VNN's A. Linder reads Between the Lines of Joel Miller

[Comments in blue are what the Semitically Correct Connservative won't tell you.]

Going to Haiti in a Hand Basket II
by Joel Miller

Editor's note: This is the second of a two-part series on the (what else?) ongoing political troubles of Haiti. Part II, a romp through Haiti's short and twisted history, will hopefully explain without Semitically Incorrect recourse to race why this place is so messed up. If you haven't yet read Part I, now would be a good time.

Haiti, positioned a little southeast of Cuba and sharing a sizable hunk of rock with its eastern neighbor, the Dominican Republic, has all the ingredients of paradise: tropical climate, huge stretches of beach and soaring mountainscapes. Celebrated American author Washington Irving deemed Haiti "one of the most beautiful islands in the world. ..."

So, was he on drugs?

Nowadays, Haiti comes to mind as a synonym for paradise about as often as Burundi or Bangladesh. With all of its Elysian wonders, Haiti is such a beautiful place to live that anybody with a 2x4 tries to sail to America instead.
The Haiti of today is a fairly moth-eaten and rotten sort of place, packed to the bunghole with disease, civil strife and a population decidedly poorer than most state-college students. What's more, Haiti suffers far beyond the recommended-daily allowance of shaky democracy, political chicanery and government repression -- even worse than Philadelphia. Not to mention the Blacks.

But Haiti wasn't always a synonym for disaster in most people's lexicons. When in 1492 Columbus sailed the ocean blue, one of the places he visited was the region he called Espanola -- of which Haiti is a part. At the time he remarked in his diaries that "these people are so amiable and friendly that even the King took a pride in calling me his brother," later writing that "I did not find, as some of us had expected, any cannibals amongst them, but on the contrary men of great deference and kindness." Of course, that's before the French got there. I would say that's before the Africans got there, but that would scare my boss. So I'll settle for blaming it on a subset of White people commonly considered fair game. That's what being a conservative is all about.

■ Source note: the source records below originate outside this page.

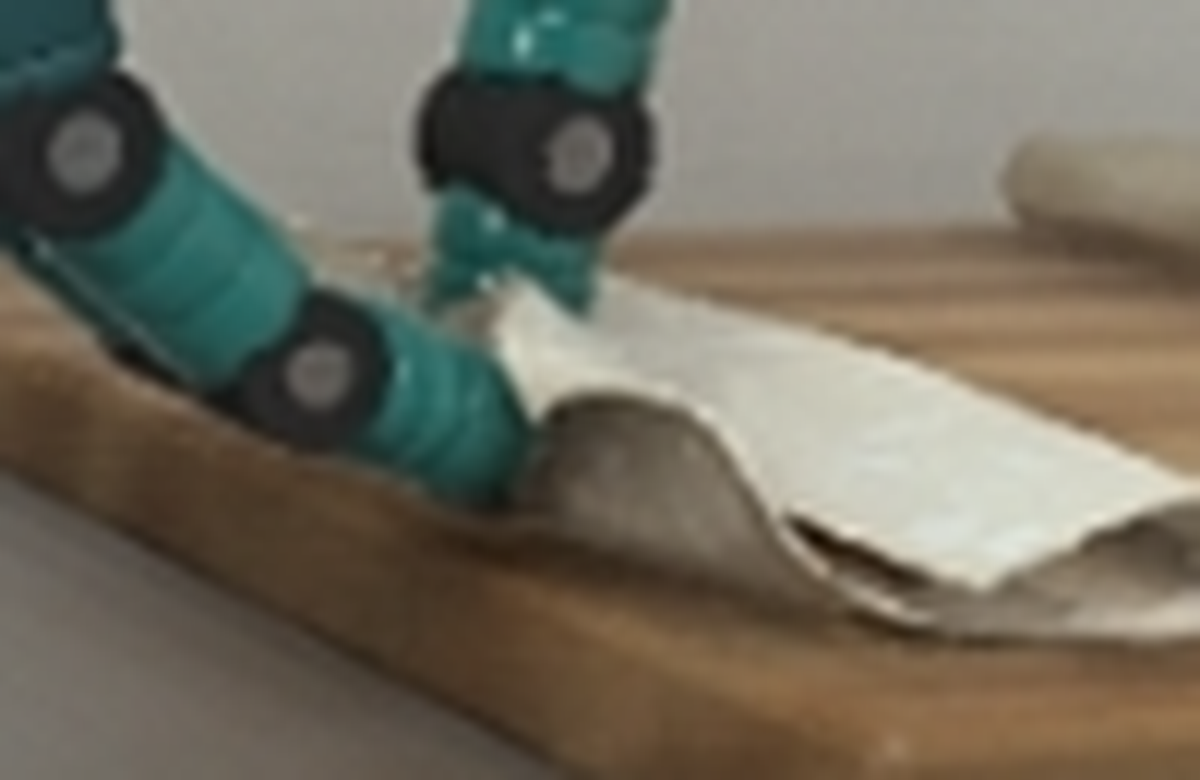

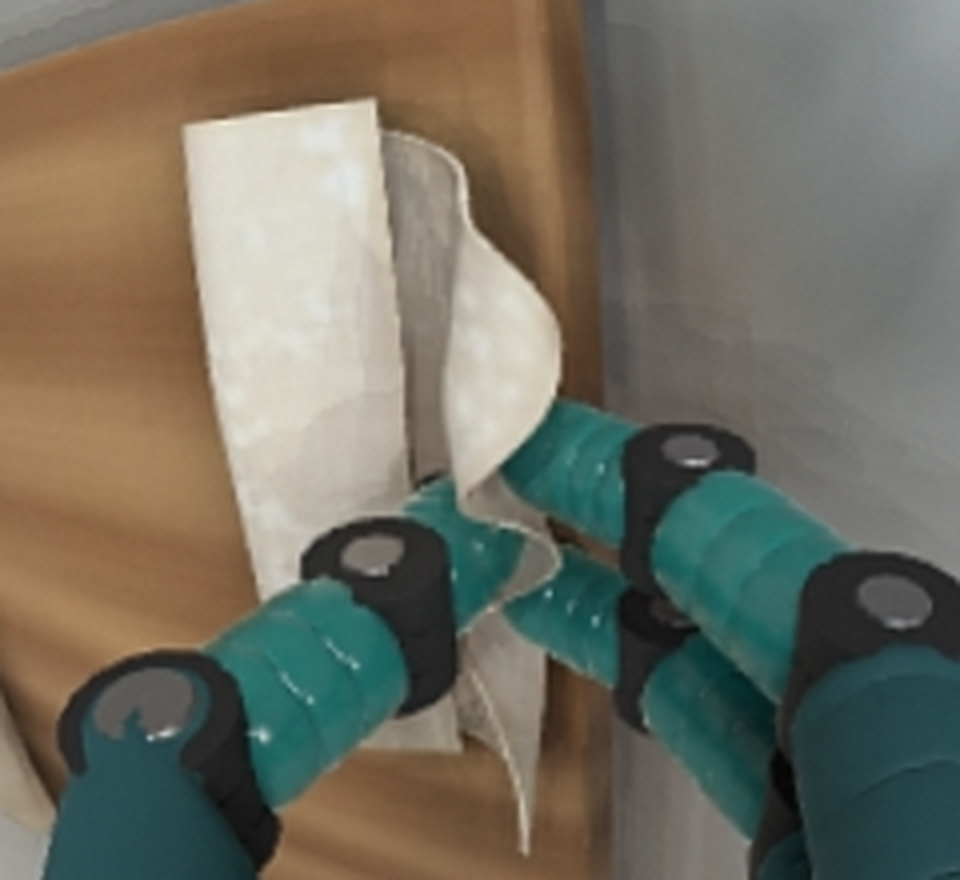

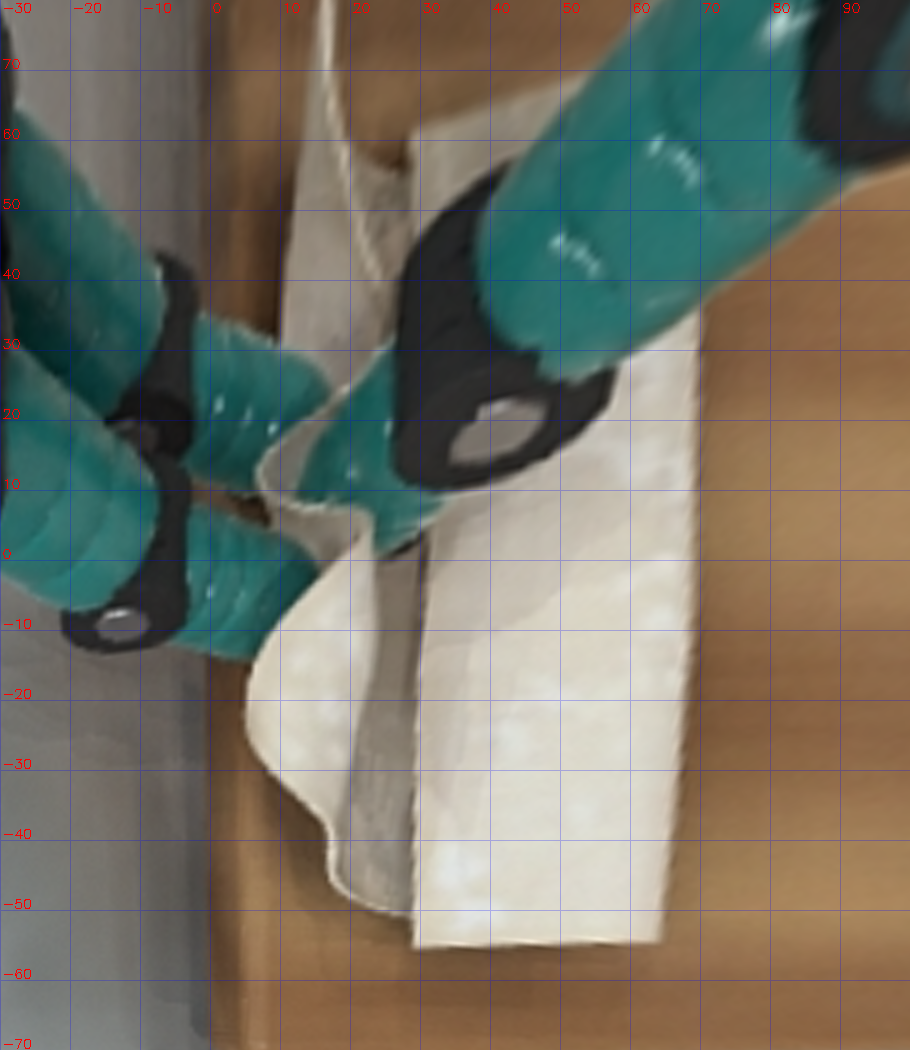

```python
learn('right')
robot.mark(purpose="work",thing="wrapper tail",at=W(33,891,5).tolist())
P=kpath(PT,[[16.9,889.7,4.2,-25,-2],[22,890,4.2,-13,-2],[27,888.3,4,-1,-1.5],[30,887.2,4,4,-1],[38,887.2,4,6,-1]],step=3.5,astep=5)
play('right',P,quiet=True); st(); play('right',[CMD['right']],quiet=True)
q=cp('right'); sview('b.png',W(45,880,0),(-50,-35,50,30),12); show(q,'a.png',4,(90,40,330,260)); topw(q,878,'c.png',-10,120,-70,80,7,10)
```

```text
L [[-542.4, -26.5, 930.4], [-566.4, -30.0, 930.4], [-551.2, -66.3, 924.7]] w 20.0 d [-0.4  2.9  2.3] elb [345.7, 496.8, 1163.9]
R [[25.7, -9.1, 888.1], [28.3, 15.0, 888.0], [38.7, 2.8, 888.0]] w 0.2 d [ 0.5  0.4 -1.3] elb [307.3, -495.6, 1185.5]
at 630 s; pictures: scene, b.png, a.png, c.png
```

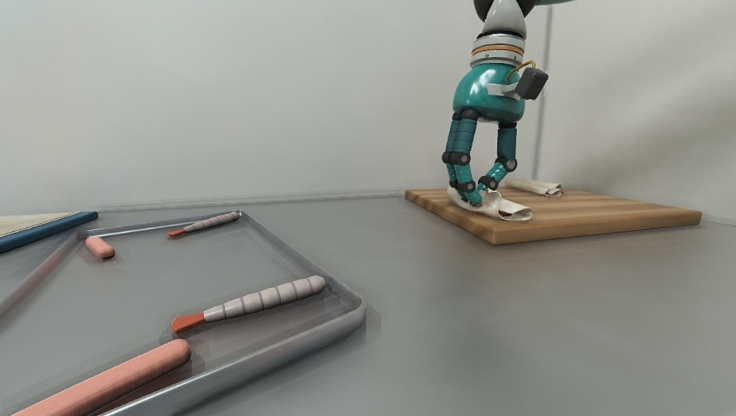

Boatloads of Gallic aventuriers hit the golden shores of Espanola and promptly won rights to the western third of the island from the Spanish, the region that is now Haiti, in 1697, then called Saint Domingue. Under French rule (with Spaniards assuredly kicking themselves over the fact) Saint Domingue became the richest colony in the Western Hemisphere, exporting sugar to the sweet teeth of the world -- nearly 89,000 tons per year of European dental visits.

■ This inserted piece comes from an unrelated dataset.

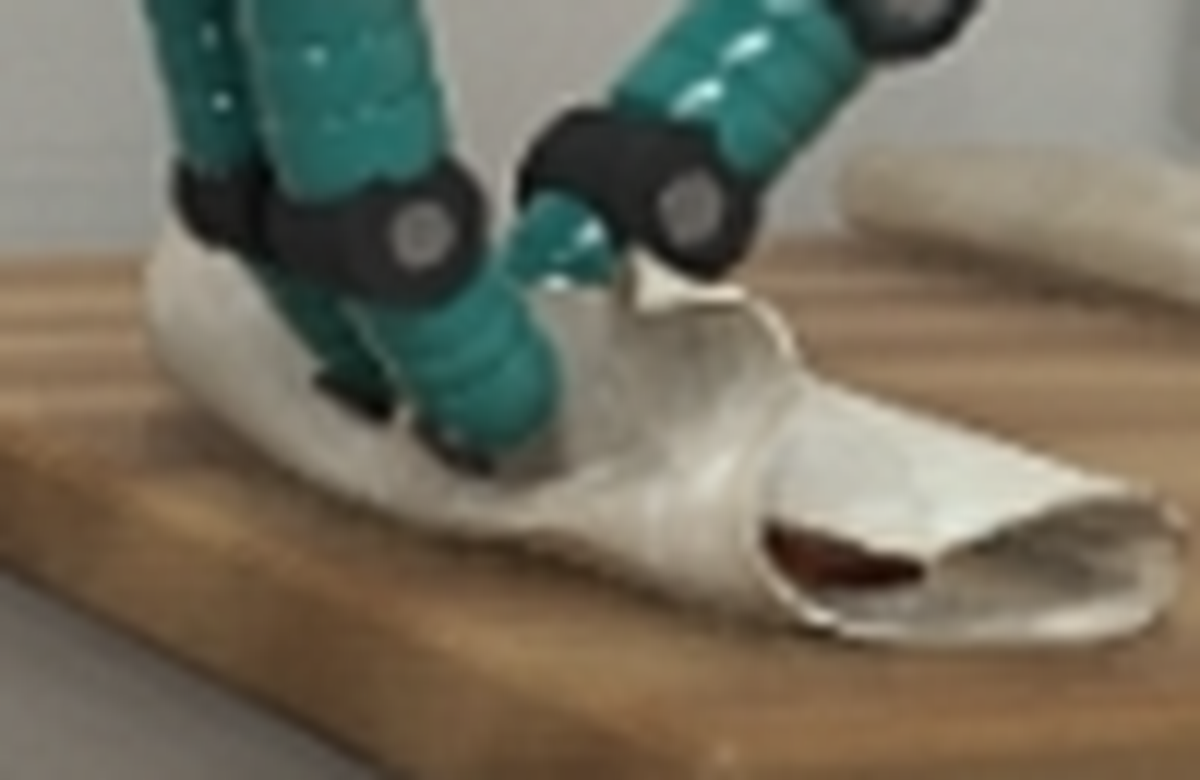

The only hitch is that raising sugar cane in tropic climes is grueling work -- not even Irish immigrants want the job. So the French imported slaves -- some calculations put the number at 3 million -- to work the cane crops. In his book, "Conquests and Cultures," Thomas Sowell notes that, because of the shorter distance from Africa, slaves imported by Haiti were cheaper to purchase than those imported by the U.S.; thus, while slaves weren't treated the best in America, they were much closer to "disposable" in Haiti. So, while the universal rights of man were being affirmed in France, the French were busy denying them to blacks in Haiti. As subsequent experience was to show (as in today's "liberated" South Africa), this was the right way to go.

Having it to the gills with the French, the Haitian slaves revolted in 1791, led by a voodoo priest named Boukman. After a hundred years of cutting cane, the slaves decided to raise some instead. Is that witty or what?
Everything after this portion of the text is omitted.